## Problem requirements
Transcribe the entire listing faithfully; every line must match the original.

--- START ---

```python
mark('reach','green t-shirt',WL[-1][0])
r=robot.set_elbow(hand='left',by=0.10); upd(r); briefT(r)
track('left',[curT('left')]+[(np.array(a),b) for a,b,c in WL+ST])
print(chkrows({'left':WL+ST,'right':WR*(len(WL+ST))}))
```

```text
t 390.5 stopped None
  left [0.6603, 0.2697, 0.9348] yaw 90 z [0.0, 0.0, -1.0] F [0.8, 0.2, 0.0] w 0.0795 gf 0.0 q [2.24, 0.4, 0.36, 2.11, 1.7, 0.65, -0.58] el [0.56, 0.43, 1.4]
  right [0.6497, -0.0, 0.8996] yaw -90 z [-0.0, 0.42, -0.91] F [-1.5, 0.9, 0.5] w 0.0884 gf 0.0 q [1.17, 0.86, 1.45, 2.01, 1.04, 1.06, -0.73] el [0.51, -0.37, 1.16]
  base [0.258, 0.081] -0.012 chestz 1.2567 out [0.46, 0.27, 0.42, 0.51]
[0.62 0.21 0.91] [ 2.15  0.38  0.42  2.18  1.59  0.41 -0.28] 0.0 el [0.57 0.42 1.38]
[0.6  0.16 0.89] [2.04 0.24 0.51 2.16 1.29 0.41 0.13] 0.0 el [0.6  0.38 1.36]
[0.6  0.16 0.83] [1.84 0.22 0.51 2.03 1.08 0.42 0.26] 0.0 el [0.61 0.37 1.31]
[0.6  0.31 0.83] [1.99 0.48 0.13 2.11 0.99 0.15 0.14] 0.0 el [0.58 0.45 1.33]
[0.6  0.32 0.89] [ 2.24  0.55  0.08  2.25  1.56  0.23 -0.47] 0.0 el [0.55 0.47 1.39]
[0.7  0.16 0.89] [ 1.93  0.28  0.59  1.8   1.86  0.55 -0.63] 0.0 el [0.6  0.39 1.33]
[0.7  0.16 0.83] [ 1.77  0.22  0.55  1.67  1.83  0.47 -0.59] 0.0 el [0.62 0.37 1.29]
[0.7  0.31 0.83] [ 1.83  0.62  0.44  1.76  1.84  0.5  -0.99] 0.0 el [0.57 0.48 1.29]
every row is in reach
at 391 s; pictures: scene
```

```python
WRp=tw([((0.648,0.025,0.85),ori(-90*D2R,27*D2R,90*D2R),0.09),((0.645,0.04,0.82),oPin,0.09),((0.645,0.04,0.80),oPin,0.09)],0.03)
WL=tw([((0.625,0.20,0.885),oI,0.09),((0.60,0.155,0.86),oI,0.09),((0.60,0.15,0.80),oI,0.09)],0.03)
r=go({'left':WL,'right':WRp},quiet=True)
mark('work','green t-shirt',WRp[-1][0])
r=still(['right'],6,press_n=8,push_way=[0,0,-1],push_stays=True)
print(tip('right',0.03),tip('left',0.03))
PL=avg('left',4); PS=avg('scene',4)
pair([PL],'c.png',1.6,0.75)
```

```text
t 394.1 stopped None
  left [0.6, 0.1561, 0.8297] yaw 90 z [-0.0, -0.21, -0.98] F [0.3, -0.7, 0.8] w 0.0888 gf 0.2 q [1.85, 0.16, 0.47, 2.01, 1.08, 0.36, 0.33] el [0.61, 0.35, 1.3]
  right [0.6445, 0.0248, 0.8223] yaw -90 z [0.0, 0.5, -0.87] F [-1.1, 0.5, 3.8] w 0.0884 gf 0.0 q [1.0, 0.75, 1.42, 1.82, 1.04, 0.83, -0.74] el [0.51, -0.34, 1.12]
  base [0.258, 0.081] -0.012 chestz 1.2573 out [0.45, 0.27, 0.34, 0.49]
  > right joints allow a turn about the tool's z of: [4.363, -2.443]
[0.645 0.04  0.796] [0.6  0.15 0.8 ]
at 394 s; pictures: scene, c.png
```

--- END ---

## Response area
```python
mark('reach','green t-shirt',WL[-1][0])
r=robot.set_elbow(hand='left',by=0.10); upd(r); briefT(r)
track('left',[curT('left')]+[(np.array(a),b) for a,b,c in WL+ST])
print(chkrows({'left':WL+ST,'right':WR*(len(WL+ST))}))
```

```text
t 390.5 stopped None
  left [0.6603, 0.2697, 0.9348] yaw 90 z [0.0, 0.0, -1.0] F [0.8, 0.2, 0.0] w 0.0795 gf 0.0 q [2.24, 0.4, 0.36, 2.11, 1.7, 0.65, -0.58] el [0.56, 0.43, 1.4]
  right [0.6497, -0.0, 0.8996] yaw -90 z [-0.0, 0.42, -0.91] F [-1.5, 0.9, 0.5] w 0.0884 gf 0.0 q [1.17, 0.86, 1.45, 2.01, 1.04, 1.06, -0.73] el [0.51, -0.37, 1.16]
  base [0.258, 0.081] -0.012 chestz 1.2567 out [0.46, 0.27, 0.42, 0.51]
[0.62 0.21 0.91] [ 2.15  0.38  0.42  2.18  1.59  0.41 -0.28] 0.0 el [0.57 0.42 1.38]
[0.6  0.16 0.89] [2.04 0.24 0.51 2.16 1.29 0.41 0.13] 0.0 el [0.6  0.38 1.36]
[0.6  0.16 0.83] [1.84 0.22 0.51 2.03 1.08 0.42 0.26] 0.0 el [0.61 0.37 1.31]
[0.6  0.31 0.83] [1.99 0.48 0.13 2.11 0.99 0.15 0.14] 0.0 el [0.58 0.45 1.33]
[0.6  0.32 0.89] [ 2.24  0.55  0.08  2.25  1.56  0.23 -0.47] 0.0 el [0.55 0.47 1.39]
[0.7  0.16 0.89] [ 1.93  0.28  0.59  1.8   1.86  0.55 -0.63] 0.0 el [0.6  0.39 1.33]
[0.7  0.16 0.83] [ 1.77  0.22  0.55  1.67  1.83  0.47 -0.59] 0.0 el [0.62 0.37 1.29]
[0.7  0.31 0.83] [ 1.83  0.62  0.44  1.76  1.84  0.5  -0.99] 0.0 el [0.57 0.48 1.29]
every row is in reach
at 391 s; pictures: scene
```

```python
WRp=tw([((0.648,0.025,0.85),ori(-90*D2R,27*D2R,90*D2R),0.09),((0.645,0.04,0.82),oPin,0.09),((0.645,0.04,0.80),oPin,0.09)],0.03)
WL=tw([((0.625,0.20,0.885),oI,0.09),((0.60,0.155,0.86),oI,0.09),((0.60,0.15,0.80),oI,0.09)],0.03)
r=go({'left':WL,'right':WRp},quiet=True)
mark('work','green t-shirt',WRp[-1][0])
r=still(['right'],6,press_n=8,push_way=[0,0,-1],push_stays=True)
print(tip('right',0.03),tip('left',0.03))
PL=avg('left',4); PS=avg('scene',4)
pair([PL],'c.png',1.6,0.75)
```

```text
t 394.1 stopped None
  left [0.6, 0.1561, 0.8297] yaw 90 z [-0.0, -0.21, -0.98] F [0.3, -0.7, 0.8] w 0.0888 gf 0.2 q [1.85, 0.16, 0.47, 2.01, 1.08, 0.36, 0.33] el [0.61, 0.35, 1.3]
  right [0.6445, 0.0248, 0.8223] yaw -90 z [0.0, 0.5, -0.87] F [-1.1, 0.5, 3.8] w 0.0884 gf 0.0 q [1.0, 0.75, 1.42, 1.82, 1.04, 0.83, -0.74] el [0.51, -0.34, 1.12]
  base [0.258, 0.081] -0.012 chestz 1.2573 out [0.45, 0.27, 0.34, 0.49]
  > right joints allow a turn about the tool's z of: [4.363, -2.443]
[0.645 0.04  0.796] [0.6  0.15 0.8 ]
at 394 s; pictures: scene, c.png
```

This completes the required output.